Come coltivare il ciclamino, in vaso o in giardino, alla “giusta” temperatura

La sua temperatura ideale è tra i 6 e i 18°C, preferisce il freddo al caldo e teme l’umidità. Una volta che vengono rispettate le sue esigenze, il ciclamino è un bellissimo fiore di settembre da crescere sia in terra piena che in vaso e da tenere anche in appartamento come pianta ornamentale.
Gaia Cortese 27 Agosto 2020

Appartenente al genere Cyclamen, che comprende più di una ventina di specie diverse, il ciclamino è una pianta perenne originaria dell’Asia minore, del Nord Africa e del bacino del Mar Mediterrraneo.

Nello specifico, in Italia, le specie spontanee di ciclamino  sono  il Cyclamen purpurescens conosciuto anche come europaeum, i cui fiori sono bianchi, rosati o rosso intenso, il Cyclamen repandum le cui foglie presentano delle caratteristiche macchie argentate e il Cyclamen hederifolium che produce fiori con tonalità che variano dal bianco al lilla.

Il ciclamino si può coltivare in terra piana o in vaso. Le piante di ciclamino possono essere coltivate anche in appartamento in inverno, ma in questo caso possono risentire della secchezza dell’aria a causa degli impianti di riscaldamento: prova a nebulizzare di tanto in tanto le foglie con acqua distillata per garantirle un po' di umidità.

Come coltivare i ciclamini

La prima cosa da sapere sui ciclamini è che si propagano per divisione, nel senso che un bulbo di grandi dimensioni può essere suddiviso i più parti e dare origine a una nuova pianta. L’importante è che ciascuna parte, ottenuta dal taglio, abbia abbastanza radici.

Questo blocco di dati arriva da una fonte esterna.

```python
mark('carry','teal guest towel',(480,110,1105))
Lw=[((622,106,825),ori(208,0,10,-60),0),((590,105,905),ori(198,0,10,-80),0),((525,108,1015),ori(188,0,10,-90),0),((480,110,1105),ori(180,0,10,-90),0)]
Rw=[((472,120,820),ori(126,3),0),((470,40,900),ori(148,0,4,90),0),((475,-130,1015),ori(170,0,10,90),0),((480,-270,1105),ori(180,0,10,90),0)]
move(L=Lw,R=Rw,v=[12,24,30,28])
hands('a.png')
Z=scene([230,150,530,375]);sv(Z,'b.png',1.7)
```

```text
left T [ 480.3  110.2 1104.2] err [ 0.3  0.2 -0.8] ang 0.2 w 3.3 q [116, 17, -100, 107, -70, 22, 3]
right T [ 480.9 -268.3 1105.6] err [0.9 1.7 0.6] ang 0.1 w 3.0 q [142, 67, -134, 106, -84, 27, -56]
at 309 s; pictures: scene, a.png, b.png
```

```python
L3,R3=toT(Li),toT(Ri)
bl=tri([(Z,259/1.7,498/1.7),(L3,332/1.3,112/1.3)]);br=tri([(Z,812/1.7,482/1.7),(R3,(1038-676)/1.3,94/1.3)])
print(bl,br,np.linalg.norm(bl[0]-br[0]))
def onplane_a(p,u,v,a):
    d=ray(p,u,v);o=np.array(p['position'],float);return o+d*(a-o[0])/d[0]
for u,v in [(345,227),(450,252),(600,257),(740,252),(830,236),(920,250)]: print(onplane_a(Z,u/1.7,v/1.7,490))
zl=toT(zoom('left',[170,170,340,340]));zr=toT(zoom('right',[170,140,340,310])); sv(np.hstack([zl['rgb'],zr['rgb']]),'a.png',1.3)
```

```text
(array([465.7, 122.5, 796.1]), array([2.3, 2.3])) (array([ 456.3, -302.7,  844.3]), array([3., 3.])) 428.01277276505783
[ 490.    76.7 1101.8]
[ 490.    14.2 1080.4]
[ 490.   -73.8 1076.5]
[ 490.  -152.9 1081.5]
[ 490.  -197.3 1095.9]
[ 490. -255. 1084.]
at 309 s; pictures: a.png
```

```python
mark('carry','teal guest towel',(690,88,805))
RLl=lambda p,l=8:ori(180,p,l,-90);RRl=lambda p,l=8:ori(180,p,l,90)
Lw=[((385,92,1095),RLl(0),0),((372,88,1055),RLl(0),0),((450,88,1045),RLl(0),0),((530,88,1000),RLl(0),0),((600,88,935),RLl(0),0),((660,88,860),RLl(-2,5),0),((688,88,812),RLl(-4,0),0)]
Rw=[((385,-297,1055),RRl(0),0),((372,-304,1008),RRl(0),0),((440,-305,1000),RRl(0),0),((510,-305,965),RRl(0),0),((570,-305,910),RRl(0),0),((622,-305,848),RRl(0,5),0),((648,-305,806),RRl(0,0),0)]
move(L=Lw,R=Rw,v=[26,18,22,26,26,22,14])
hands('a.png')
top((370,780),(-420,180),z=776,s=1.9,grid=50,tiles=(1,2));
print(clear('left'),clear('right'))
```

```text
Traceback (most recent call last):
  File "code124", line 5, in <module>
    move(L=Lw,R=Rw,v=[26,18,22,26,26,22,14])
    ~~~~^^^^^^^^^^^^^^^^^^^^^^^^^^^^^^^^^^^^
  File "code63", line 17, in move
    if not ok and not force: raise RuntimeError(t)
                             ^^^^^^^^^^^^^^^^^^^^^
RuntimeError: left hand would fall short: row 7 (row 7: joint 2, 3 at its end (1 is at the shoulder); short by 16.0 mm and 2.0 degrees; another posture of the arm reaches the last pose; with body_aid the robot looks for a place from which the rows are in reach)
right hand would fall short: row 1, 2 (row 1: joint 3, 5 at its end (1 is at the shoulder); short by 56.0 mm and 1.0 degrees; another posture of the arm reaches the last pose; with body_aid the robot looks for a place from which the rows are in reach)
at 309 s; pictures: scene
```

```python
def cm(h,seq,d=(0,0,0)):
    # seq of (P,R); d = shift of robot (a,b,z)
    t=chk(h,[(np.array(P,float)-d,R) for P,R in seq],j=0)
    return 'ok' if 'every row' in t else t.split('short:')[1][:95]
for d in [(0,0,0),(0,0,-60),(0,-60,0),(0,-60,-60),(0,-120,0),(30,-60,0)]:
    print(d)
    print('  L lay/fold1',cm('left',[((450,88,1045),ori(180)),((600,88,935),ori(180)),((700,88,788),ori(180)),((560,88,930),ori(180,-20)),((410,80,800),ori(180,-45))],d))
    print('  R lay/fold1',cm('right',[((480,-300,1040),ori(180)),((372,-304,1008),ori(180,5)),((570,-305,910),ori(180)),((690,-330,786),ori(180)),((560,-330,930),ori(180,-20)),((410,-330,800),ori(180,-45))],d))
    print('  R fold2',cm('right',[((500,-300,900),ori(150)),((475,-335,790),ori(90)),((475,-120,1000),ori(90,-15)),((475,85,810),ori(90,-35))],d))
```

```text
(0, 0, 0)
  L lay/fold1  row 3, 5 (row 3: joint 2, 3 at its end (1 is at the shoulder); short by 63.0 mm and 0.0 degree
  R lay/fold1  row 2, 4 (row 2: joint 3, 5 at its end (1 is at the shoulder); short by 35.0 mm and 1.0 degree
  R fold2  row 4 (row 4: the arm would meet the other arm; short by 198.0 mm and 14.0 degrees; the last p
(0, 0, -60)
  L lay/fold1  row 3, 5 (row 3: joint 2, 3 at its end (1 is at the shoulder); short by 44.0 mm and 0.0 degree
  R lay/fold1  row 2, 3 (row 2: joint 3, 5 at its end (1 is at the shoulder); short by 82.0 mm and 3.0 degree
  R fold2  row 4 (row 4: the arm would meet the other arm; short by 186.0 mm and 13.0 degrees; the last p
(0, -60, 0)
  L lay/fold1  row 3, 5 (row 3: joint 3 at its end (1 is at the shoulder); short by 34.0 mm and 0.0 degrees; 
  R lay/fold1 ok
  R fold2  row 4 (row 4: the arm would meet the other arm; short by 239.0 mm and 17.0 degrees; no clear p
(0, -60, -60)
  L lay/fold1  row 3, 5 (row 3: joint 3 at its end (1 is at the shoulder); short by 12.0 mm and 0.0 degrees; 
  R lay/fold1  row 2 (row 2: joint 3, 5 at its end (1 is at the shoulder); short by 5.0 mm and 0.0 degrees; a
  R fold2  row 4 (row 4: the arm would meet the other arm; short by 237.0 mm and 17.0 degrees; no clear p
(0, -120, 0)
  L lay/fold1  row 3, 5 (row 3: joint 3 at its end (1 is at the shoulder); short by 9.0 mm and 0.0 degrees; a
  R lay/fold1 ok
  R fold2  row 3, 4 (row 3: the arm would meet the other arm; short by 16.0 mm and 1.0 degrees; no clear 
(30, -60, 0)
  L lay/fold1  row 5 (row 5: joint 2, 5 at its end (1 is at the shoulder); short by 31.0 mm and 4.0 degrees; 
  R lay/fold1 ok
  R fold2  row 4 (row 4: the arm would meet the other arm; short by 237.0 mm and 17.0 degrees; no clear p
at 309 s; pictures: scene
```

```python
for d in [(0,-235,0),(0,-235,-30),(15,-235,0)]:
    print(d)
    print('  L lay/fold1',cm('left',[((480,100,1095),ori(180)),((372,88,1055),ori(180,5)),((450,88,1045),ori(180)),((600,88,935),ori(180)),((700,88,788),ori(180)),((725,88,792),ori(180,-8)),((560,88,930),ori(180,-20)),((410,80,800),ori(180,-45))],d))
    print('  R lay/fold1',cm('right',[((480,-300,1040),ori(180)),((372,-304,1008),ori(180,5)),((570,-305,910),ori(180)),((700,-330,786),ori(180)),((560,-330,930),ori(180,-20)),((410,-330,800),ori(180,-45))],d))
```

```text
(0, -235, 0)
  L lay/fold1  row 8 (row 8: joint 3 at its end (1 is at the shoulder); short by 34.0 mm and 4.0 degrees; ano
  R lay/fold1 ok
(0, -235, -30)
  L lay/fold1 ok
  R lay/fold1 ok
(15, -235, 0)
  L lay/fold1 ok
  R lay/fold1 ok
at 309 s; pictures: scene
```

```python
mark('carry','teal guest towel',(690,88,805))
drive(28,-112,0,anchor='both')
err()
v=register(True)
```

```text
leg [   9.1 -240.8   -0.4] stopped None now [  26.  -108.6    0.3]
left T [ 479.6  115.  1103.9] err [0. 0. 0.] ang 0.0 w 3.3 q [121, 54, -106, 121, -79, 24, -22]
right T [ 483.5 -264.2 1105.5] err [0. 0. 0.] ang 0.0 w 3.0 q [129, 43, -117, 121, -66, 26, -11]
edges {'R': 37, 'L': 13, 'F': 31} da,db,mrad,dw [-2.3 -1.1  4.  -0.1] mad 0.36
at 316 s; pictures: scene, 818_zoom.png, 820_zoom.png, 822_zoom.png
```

I tagli devono essere lasciati ad asciugare alcuni giorni e poi messi in terra a un paio di centimetri di profondità: non innaffiare per almeno due settimane dopo il trapianto per non rischiare la formazione di muffe.

Quando seminare i ciclamini

La semina dei ciclamini va fatta in estate, tra luglio e settembre. I semi devono essere messi in un vaso di forma rettangolare con terra e sabbia ed essere ricoperti con un involucro trasparente affinché sia mantenuta la temperatura più appropriata per vedere i primi germogli dopo un mese circa. Fatto questo si toglie la copertura e dopo un’attenta selezione, si trasferiscono in un vaso, le piantine più forti (devono avere almeno due foglie!).

Temperatura ed esposizione

Il ciclamino teme l’umidità, per questo motivo gli occorre sempre una buona ventilazione. Il clima ideale per questo fiore è il freddo con temperature comprese tra i 6 e i 18°C. Paradossalmente il ciclamino sopporta meglio le temperature vicine allo zero piuttosto che il caldo. Fai comunque attenzione alle temperature rigide invernali e alle gelate e durante l’anno,lascialo sul terrazzo finché la temperatura non supera i 15°C.

Terreno e concimazione

Il terreno dove coltivare con successo il ciclamino deve essere ben drenato e ricco di sostanze organiche; anche per questo motivo sarebbe meglio preferire dei vasi in terracotta che disperdono meglio l'umidità. Concima una volta al mese e rimuovi regolarmente le foglie e i fiori appassiti.

Quanta acqua?

Innaffia il tuo ciclamino in maniera regolare, evitando gli eccessi di acqua e i ristagni: fai in modo che il terreno non rimanga asciutto per troppo tempo tra un’innaffiatura e l’altra ed elimina l’acqua dai sottovasi. Quando la pianta smette di produrre foglie e fiori, riduci le innaffiature.

Potatura

Terminata la fioritura, i fiori di ciclamino seccano. Elimina le parti secche della pianta prima di lasciare le piante al riposo estivo. In alternativa puoi conservare al buio i bulbi da ripiantare la stagione successiva, in estate.

Parassiti e malattie

Se dovessi accorgerti della comparsa di alcune macchie bianche sulle foglie, i tuoi ciclamini potrebbero soffrire di mal bianco. In questo caso il consiglio è quello di acquistare un prodotto specifico in un vivaio o in un negozio di giardinaggio per curare la pianta. Se preferisci i metodi naturali, potresti ricorrere al decotto o al macerato di equiseto, appropriato per combattere anche gli afidi.

Attenzione sempre alla quantità di acqua con cui innaffi la pianta, per evitare la formazione di muffe.